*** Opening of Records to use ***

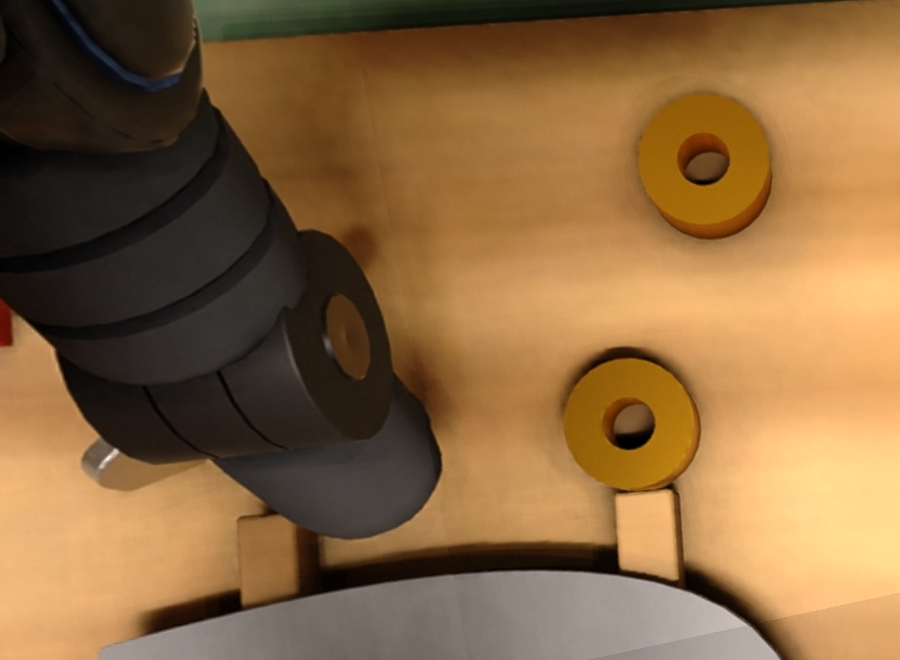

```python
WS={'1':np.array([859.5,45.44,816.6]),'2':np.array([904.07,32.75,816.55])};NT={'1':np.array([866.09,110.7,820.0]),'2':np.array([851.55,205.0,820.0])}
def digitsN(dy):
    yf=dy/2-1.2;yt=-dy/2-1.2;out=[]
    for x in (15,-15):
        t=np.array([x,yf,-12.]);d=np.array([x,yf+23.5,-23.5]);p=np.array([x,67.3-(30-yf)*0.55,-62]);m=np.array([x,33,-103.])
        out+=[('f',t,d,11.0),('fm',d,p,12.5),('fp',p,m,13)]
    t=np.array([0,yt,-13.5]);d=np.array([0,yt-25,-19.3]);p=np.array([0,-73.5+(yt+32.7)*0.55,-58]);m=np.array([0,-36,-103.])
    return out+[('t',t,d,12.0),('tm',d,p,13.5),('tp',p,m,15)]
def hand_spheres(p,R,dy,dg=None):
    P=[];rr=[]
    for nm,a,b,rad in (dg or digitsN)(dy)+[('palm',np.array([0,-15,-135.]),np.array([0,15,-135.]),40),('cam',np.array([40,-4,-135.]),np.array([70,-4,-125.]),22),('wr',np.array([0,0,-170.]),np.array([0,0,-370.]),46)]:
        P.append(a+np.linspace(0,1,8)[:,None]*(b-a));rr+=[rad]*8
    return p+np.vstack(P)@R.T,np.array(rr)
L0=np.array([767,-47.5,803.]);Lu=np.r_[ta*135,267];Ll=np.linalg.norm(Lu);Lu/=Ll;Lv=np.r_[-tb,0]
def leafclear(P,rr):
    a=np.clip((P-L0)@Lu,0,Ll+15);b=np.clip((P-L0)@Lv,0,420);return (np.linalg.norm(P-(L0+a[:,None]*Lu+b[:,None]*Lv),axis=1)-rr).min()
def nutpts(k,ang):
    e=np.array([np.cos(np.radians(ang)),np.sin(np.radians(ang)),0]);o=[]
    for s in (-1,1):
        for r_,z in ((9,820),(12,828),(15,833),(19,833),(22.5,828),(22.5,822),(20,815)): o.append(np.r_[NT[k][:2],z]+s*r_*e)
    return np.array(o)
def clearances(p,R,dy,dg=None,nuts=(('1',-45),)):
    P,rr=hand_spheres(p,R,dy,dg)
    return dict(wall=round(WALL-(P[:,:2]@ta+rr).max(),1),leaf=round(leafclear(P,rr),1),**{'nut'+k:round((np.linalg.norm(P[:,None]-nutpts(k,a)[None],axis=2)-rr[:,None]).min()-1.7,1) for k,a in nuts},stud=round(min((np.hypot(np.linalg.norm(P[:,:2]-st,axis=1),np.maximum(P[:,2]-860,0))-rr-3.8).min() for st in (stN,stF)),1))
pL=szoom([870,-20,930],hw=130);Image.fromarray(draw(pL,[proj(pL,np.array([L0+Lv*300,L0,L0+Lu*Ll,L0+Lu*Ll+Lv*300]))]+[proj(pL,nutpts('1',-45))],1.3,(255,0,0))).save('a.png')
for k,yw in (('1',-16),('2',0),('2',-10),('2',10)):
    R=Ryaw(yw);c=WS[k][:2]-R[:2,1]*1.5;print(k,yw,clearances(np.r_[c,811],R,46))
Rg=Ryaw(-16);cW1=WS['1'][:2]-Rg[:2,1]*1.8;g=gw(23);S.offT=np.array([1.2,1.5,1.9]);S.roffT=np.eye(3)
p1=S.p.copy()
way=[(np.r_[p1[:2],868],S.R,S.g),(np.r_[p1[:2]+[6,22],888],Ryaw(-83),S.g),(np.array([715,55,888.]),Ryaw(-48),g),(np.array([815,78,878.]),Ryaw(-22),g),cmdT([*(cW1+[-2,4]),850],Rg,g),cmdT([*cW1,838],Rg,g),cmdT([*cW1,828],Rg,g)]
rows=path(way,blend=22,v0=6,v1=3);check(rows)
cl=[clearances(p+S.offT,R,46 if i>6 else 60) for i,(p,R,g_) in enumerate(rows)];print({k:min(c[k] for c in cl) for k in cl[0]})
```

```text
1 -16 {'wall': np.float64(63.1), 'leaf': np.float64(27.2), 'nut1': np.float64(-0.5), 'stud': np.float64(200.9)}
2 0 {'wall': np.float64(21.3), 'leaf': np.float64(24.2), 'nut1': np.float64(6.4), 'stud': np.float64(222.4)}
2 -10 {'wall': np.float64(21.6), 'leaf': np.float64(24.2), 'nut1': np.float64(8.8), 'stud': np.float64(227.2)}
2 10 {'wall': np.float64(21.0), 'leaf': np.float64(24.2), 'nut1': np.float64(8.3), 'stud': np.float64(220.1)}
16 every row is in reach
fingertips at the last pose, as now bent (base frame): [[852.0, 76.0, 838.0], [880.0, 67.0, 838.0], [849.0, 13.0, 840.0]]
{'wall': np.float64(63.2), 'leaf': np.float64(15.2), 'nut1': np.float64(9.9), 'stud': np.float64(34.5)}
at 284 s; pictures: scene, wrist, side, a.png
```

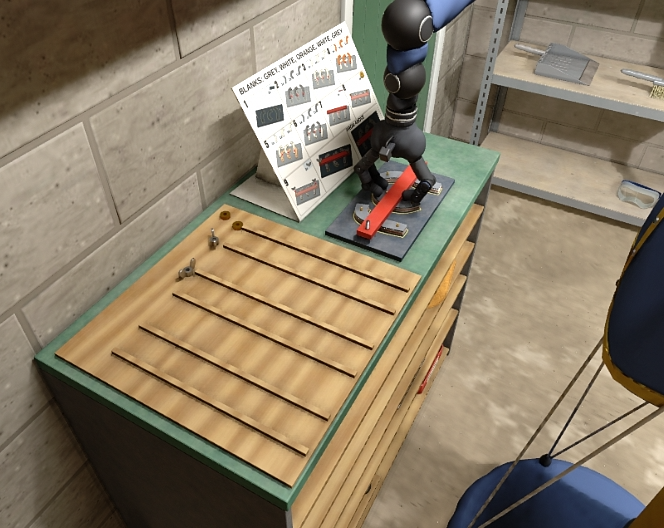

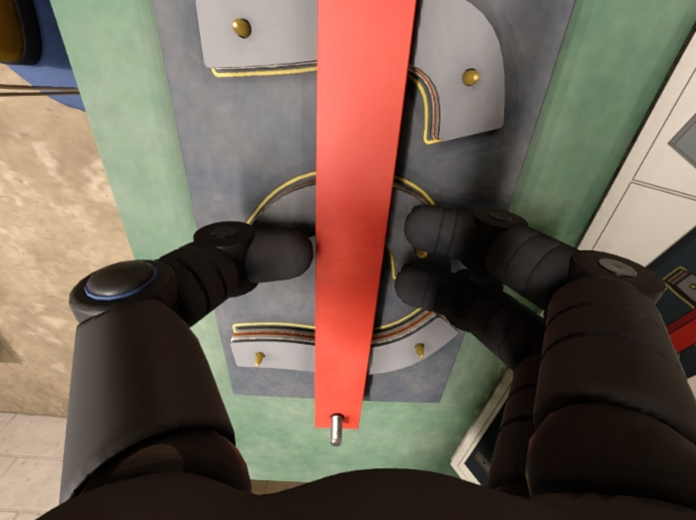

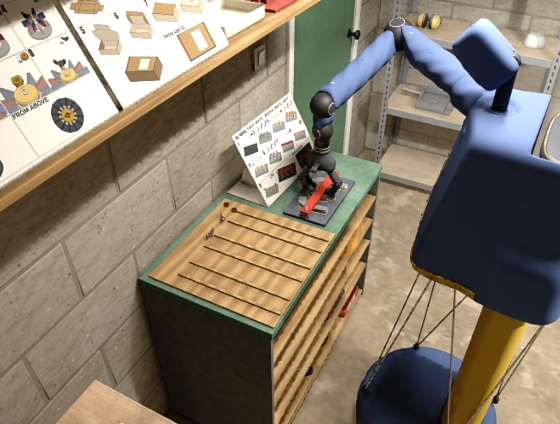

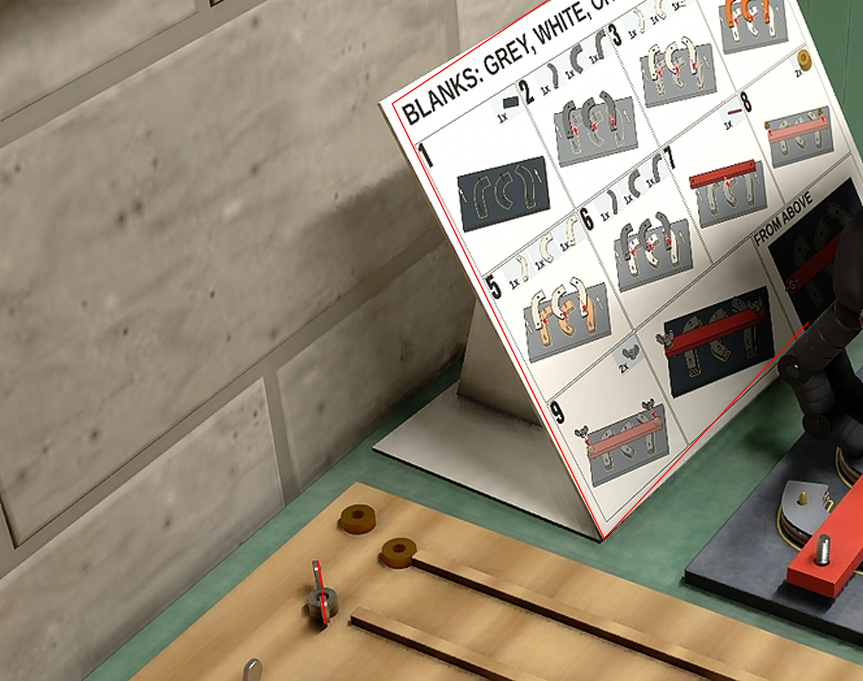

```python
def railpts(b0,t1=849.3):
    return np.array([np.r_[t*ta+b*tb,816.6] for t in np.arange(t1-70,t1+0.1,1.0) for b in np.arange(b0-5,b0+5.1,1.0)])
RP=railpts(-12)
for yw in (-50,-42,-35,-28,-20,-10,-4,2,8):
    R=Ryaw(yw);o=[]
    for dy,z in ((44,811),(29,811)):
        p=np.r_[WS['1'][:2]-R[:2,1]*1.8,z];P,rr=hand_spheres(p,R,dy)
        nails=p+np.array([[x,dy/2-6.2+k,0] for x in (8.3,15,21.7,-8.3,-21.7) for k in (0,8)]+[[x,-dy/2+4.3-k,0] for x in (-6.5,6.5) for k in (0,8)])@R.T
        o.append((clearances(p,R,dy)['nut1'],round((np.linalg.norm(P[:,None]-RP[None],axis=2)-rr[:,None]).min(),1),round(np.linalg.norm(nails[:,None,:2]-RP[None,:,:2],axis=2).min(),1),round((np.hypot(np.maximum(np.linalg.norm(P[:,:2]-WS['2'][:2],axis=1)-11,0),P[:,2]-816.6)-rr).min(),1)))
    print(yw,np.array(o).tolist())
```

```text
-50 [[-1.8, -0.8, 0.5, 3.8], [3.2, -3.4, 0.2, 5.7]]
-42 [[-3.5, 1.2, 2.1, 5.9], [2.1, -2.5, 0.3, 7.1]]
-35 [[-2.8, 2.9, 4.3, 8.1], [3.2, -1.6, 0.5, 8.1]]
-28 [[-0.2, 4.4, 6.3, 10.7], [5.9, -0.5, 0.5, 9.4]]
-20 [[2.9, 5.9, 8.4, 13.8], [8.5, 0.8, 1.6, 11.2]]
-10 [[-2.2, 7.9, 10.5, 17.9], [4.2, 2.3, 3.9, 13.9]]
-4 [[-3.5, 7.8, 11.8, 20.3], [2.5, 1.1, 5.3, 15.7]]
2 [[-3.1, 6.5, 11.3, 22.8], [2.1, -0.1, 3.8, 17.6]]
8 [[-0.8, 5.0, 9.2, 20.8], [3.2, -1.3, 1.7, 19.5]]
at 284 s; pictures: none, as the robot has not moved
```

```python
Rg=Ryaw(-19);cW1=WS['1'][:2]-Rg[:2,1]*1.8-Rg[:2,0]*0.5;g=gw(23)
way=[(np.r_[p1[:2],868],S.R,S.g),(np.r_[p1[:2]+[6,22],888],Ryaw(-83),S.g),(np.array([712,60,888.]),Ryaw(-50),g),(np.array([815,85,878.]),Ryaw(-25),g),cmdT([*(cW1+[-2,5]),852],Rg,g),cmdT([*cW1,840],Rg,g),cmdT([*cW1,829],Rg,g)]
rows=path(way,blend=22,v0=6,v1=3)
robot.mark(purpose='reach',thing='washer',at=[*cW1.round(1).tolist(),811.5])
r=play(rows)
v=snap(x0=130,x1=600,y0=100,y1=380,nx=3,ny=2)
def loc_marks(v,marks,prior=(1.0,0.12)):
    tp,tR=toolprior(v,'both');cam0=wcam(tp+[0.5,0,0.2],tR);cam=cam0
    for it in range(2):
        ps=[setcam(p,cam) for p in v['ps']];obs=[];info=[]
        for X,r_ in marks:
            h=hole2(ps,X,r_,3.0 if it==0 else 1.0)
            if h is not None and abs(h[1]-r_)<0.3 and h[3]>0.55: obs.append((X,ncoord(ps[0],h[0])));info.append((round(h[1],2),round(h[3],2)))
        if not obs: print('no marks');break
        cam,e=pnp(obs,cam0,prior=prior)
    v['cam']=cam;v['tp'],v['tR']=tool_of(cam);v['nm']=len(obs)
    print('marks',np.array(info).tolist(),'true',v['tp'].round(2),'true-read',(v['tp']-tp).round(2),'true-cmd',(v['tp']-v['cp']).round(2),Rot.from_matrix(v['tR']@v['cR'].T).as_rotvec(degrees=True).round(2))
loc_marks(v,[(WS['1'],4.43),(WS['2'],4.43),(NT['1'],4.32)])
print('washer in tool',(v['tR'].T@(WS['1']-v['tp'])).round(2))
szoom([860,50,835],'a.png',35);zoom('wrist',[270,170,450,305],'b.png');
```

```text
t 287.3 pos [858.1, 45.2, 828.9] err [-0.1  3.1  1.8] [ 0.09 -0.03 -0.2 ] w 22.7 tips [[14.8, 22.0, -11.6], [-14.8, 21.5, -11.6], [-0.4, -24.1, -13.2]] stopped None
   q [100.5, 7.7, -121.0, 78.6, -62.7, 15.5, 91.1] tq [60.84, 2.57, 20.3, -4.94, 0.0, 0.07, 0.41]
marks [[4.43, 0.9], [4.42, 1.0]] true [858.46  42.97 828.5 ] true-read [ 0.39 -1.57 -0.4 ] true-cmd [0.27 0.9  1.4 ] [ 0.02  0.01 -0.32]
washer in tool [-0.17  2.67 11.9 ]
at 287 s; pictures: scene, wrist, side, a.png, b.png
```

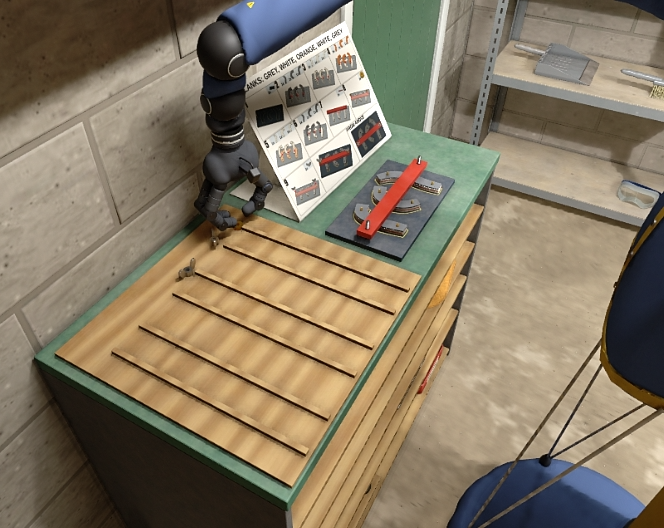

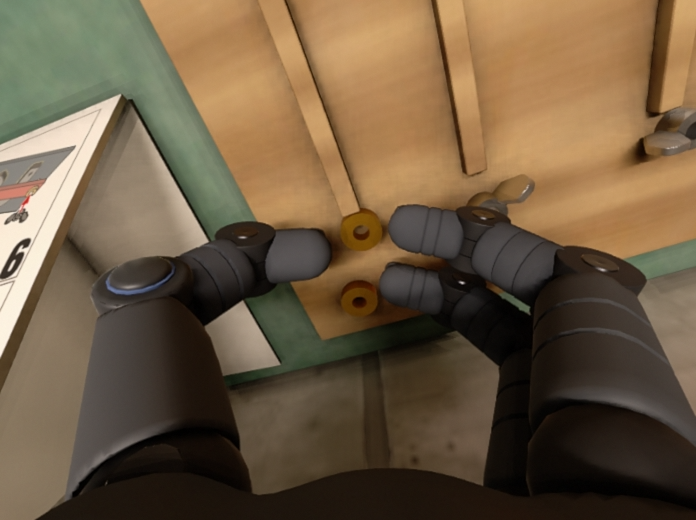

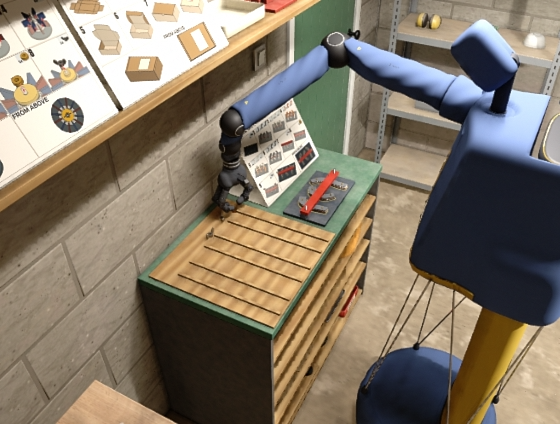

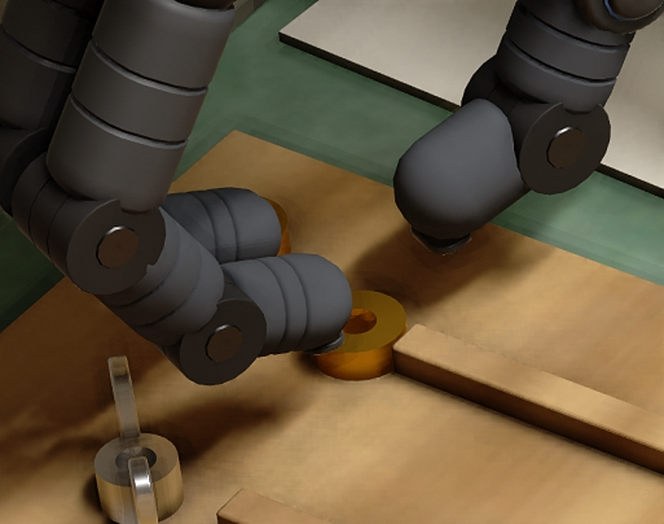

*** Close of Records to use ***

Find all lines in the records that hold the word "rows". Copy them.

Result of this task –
rows=path(way,blend=22,v0=6,v1=3);check(rows)
cl=[clearances(p+S.offT,R,46 if i>6 else 60) for i,(p,R,g_) in enumerate(rows)];print({k:min(c[k] for c in cl) for k in cl[0]})
rows=path(way,blend=22,v0=6,v1=3)
r=play(rows)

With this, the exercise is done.